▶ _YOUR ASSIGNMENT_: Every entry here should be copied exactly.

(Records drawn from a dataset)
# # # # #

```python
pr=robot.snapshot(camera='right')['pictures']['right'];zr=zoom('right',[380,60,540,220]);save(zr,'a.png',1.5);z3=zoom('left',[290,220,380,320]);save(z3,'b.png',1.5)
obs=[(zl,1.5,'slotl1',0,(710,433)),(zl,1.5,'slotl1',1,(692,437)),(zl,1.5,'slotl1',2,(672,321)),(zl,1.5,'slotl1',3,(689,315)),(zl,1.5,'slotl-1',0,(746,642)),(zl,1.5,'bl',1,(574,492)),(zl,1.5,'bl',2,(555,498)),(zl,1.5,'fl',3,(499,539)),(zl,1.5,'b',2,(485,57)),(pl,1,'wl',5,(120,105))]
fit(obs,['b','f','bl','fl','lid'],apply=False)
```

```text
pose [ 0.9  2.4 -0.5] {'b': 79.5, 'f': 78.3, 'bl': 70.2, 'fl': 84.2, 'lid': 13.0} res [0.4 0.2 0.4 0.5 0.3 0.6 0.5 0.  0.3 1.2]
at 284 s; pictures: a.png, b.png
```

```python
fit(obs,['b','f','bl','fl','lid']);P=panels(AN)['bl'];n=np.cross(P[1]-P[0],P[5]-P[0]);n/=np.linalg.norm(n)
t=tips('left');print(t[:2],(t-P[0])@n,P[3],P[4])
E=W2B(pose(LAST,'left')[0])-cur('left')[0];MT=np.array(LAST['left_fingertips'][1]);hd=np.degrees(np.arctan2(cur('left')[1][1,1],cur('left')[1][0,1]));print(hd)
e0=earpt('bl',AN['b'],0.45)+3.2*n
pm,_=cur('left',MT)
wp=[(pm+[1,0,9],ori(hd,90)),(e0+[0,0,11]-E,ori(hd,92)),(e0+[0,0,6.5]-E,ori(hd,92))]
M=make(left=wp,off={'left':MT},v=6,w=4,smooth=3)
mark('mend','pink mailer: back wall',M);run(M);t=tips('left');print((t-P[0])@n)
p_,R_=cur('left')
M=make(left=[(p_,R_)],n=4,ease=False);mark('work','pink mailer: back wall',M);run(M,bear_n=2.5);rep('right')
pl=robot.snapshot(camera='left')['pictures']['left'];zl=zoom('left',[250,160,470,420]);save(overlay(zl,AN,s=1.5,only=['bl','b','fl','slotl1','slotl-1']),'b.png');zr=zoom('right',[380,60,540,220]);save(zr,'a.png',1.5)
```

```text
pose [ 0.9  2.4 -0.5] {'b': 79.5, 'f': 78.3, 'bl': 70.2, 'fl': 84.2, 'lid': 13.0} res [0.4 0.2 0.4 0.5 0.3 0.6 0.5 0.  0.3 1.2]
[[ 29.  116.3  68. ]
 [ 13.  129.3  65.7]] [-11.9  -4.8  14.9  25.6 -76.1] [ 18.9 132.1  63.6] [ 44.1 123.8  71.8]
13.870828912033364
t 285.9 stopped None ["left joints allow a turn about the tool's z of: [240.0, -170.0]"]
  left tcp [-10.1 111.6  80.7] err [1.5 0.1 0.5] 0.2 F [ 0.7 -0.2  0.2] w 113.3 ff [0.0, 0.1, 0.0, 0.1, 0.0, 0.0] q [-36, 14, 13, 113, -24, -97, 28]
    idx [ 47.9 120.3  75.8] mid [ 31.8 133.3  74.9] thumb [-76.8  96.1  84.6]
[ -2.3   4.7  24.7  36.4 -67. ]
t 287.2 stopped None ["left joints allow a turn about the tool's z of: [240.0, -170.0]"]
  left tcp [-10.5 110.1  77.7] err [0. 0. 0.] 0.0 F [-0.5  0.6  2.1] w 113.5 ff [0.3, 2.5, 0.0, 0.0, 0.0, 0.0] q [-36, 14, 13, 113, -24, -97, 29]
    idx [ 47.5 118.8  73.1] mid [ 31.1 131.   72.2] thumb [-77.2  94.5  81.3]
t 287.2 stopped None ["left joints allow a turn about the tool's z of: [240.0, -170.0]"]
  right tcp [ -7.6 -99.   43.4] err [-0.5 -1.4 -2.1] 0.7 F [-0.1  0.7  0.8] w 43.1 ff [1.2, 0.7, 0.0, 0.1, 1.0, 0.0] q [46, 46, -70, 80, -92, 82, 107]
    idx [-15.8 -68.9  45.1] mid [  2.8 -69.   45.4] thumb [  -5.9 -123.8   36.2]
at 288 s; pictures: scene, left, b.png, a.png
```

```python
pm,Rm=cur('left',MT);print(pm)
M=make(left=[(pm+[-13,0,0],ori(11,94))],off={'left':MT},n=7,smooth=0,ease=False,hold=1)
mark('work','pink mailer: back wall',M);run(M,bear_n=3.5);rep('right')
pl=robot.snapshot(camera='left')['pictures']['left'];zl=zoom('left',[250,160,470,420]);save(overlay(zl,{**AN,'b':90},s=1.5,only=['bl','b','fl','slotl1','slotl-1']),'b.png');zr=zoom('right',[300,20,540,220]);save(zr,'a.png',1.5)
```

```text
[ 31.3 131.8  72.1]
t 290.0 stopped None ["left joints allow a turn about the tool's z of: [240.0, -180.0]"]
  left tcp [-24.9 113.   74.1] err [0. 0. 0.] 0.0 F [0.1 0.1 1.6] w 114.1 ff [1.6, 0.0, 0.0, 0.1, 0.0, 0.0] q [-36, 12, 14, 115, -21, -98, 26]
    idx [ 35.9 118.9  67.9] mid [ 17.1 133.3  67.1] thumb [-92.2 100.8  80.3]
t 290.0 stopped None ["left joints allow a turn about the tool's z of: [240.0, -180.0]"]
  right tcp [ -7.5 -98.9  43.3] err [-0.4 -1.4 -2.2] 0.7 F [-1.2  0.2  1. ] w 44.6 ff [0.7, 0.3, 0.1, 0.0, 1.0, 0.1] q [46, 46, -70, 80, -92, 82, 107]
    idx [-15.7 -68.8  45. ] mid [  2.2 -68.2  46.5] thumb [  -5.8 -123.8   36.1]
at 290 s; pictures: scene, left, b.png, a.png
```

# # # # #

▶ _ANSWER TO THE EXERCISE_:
```python
pr=robot.snapshot(camera='right')['pictures']['right'];zr=zoom('right',[380,60,540,220]);save(zr,'a.png',1.5);z3=zoom('left',[290,220,380,320]);save(z3,'b.png',1.5)
obs=[(zl,1.5,'slotl1',0,(710,433)),(zl,1.5,'slotl1',1,(692,437)),(zl,1.5,'slotl1',2,(672,321)),(zl,1.5,'slotl1',3,(689,315)),(zl,1.5,'slotl-1',0,(746,642)),(zl,1.5,'bl',1,(574,492)),(zl,1.5,'bl',2,(555,498)),(zl,1.5,'fl',3,(499,539)),(zl,1.5,'b',2,(485,57)),(pl,1,'wl',5,(120,105))]
fit(obs,['b','f','bl','fl','lid'],apply=False)
```

```text
pose [ 0.9  2.4 -0.5] {'b': 79.5, 'f': 78.3, 'bl': 70.2, 'fl': 84.2, 'lid': 13.0} res [0.4 0.2 0.4 0.5 0.3 0.6 0.5 0.  0.3 1.2]
at 284 s; pictures: a.png, b.png
```

```python
fit(obs,['b','f','bl','fl','lid']);P=panels(AN)['bl'];n=np.cross(P[1]-P[0],P[5]-P[0]);n/=np.linalg.norm(n)
t=tips('left');print(t[:2],(t-P[0])@n,P[3],P[4])
E=W2B(pose(LAST,'left')[0])-cur('left')[0];MT=np.array(LAST['left_fingertips'][1]);hd=np.degrees(np.arctan2(cur('left')[1][1,1],cur('left')[1][0,1]));print(hd)
e0=earpt('bl',AN['b'],0.45)+3.2*n
pm,_=cur('left',MT)
wp=[(pm+[1,0,9],ori(hd,90)),(e0+[0,0,11]-E,ori(hd,92)),(e0+[0,0,6.5]-E,ori(hd,92))]
M=make(left=wp,off={'left':MT},v=6,w=4,smooth=3)
mark('mend','pink mailer: back wall',M);run(M);t=tips('left');print((t-P[0])@n)
p_,R_=cur('left')
M=make(left=[(p_,R_)],n=4,ease=False);mark('work','pink mailer: back wall',M);run(M,bear_n=2.5);rep('right')
pl=robot.snapshot(camera='left')['pictures']['left'];zl=zoom('left',[250,160,470,420]);save(overlay(zl,AN,s=1.5,only=['bl','b','fl','slotl1','slotl-1']),'b.png');zr=zoom('right',[380,60,540,220]);save(zr,'a.png',1.5)
```

```text
pose [ 0.9  2.4 -0.5] {'b': 79.5, 'f': 78.3, 'bl': 70.2, 'fl': 84.2, 'lid': 13.0} res [0.4 0.2 0.4 0.5 0.3 0.6 0.5 0.  0.3 1.2]
[[ 29.  116.3  68. ]
 [ 13.  129.3  65.7]] [-11.9  -4.8  14.9  25.6 -76.1] [ 18.9 132.1  63.6] [ 44.1 123.8  71.8]
13.870828912033364
t 285.9 stopped None ["left joints allow a turn about the tool's z of: [240.0, -170.0]"]
  left tcp [-10.1 111.6  80.7] err [1.5 0.1 0.5] 0.2 F [ 0.7 -0.2  0.2] w 113.3 ff [0.0, 0.1, 0.0, 0.1, 0.0, 0.0] q [-36, 14, 13, 113, -24, -97, 28]
    idx [ 47.9 120.3  75.8] mid [ 31.8 133.3  74.9] thumb [-76.8  96.1  84.6]
[ -2.3   4.7  24.7  36.4 -67. ]
t 287.2 stopped None ["left joints allow a turn about the tool's z of: [240.0, -170.0]"]
  left tcp [-10.5 110.1  77.7] err [0. 0. 0.] 0.0 F [-0.5  0.6  2.1] w 113.5 ff [0.3, 2.5, 0.0, 0.0, 0.0, 0.0] q [-36, 14, 13, 113, -24, -97, 29]
    idx [ 47.5 118.8  73.1] mid [ 31.1 131.   72.2] thumb [-77.2  94.5  81.3]
t 287.2 stopped None ["left joints allow a turn about the tool's z of: [240.0, -170.0]"]
  right tcp [ -7.6 -99.   43.4] err [-0.5 -1.4 -2.1] 0.7 F [-0.1  0.7  0.8] w 43.1 ff [1.2, 0.7, 0.0, 0.1, 1.0, 0.0] q [46, 46, -70, 80, -92, 82, 107]
    idx [-15.8 -68.9  45.1] mid [  2.8 -69.   45.4] thumb [  -5.9 -123.8   36.2]
at 288 s; pictures: scene, left, b.png, a.png
```

```python
pm,Rm=cur('left',MT);print(pm)
M=make(left=[(pm+[-13,0,0],ori(11,94))],off={'left':MT},n=7,smooth=0,ease=False,hold=1)
mark('work','pink mailer: back wall',M);run(M,bear_n=3.5);rep('right')
pl=robot.snapshot(camera='left')['pictures']['left'];zl=zoom('left',[250,160,470,420]);save(overlay(zl,{**AN,'b':90},s=1.5,only=['bl','b','fl','slotl1','slotl-1']),'b.png');zr=zoom('right',[300,20,540,220]);save(zr,'a.png',1.5)
```

```text
[ 31.3 131.8  72.1]
t 290.0 stopped None ["left joints allow a turn about the tool's z of: [240.0, -180.0]"]
  left tcp [-24.9 113.   74.1] err [0. 0. 0.] 0.0 F [0.1 0.1 1.6] w 114.1 ff [1.6, 0.0, 0.0, 0.1, 0.0, 0.0] q [-36, 12, 14, 115, -21, -98, 26]
    idx [ 35.9 118.9  67.9] mid [ 17.1 133.3  67.1] thumb [-92.2 100.8  80.3]
t 290.0 stopped None ["left joints allow a turn about the tool's z of: [240.0, -180.0]"]
  right tcp [ -7.5 -98.9  43.3] err [-0.4 -1.4 -2.2] 0.7 F [-1.2  0.2  1. ] w 44.6 ff [0.7, 0.3, 0.1, 0.0, 1.0, 0.1] q [46, 46, -70, 80, -92, 82, 107]
    idx [-15.7 -68.8  45. ] mid [  2.2 -68.2  46.5] thumb [  -5.8 -123.8   36.1]
at 290 s; pictures: scene, left, b.png, a.png
```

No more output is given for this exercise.